Muntah dengan disengaja tanpa ada sebab seperti sakit maka orang tersebut batal puasanya. Seperti yang telah dijelaskan dalam hadits berikut ini.

Dari Abu Hurairah r.a, menuturkan, sesungguhnya Nabi Saw, bersabda: “Siapa yang tidak sengaja muntah, maka ia tidak diwajibkan untuk mengganti puasanya, dan siapa yang sengaja muntah maka ia wajib mengganti puasanya”. (Hadits Hasan Gfarib, riwayat al-Tirmidzi: 653 dan Ibnu Majah: 1666)

6. Gila atau hilang akal

Gila merupakan sebuah ganguan akal pikiran atau tidak normalnya dalam cara berpikir dan berperilaku. Apabila orang yang hilang akal atau gila sedang berpuasa maka puasanya tidak akan sah.
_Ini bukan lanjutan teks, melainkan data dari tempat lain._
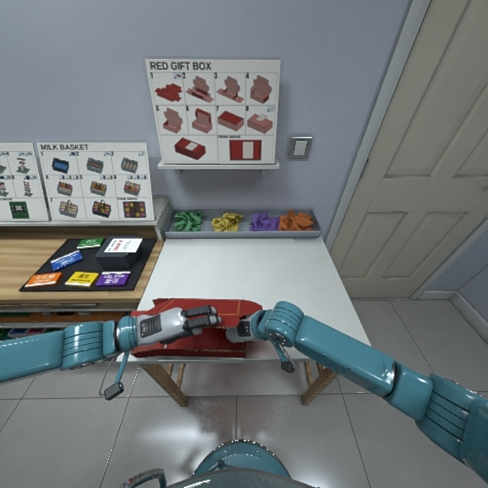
Karena orang tersebut sudah kehilangan akal sehatnya.

7. Keluar dari Islam

Keluar dari Islam atau murtad adalah sikap seseorang yang mengganti atau meninggalkan suatu agama yang telah dianutnya, sehingga ia menjadi ingkar terhadap agama yang diyakini sebelumnya. Apabila orang yang murtad ini melaksanakan ibadah puasa maka puasanya tidak sah karena sudah tidak meyakini agama yang sebelumnya dianut.
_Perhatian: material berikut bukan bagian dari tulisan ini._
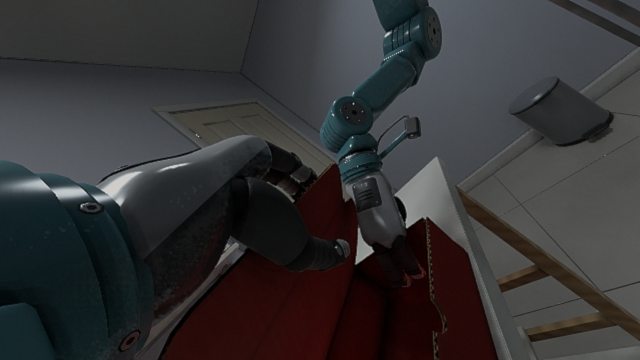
Bagi yang menjalankan ibadah puasa lebih baiknya Anda mengetahui tentang hal-hal yang membatalkan puasa ini. Agar ketika dalam melaksanakannya tidak ada hal-hal yang mengganjal dalam hati. Siapa tahu dengan membaca artikel ini pengetahuan Anda bertambah, sehingga hal yang mungkin tidak tahu menjadi tahu.

Demikian perkara yang membatalkan puasa agar dalam menjalankan ibadah puasa lancar. Semoga bermanfaat.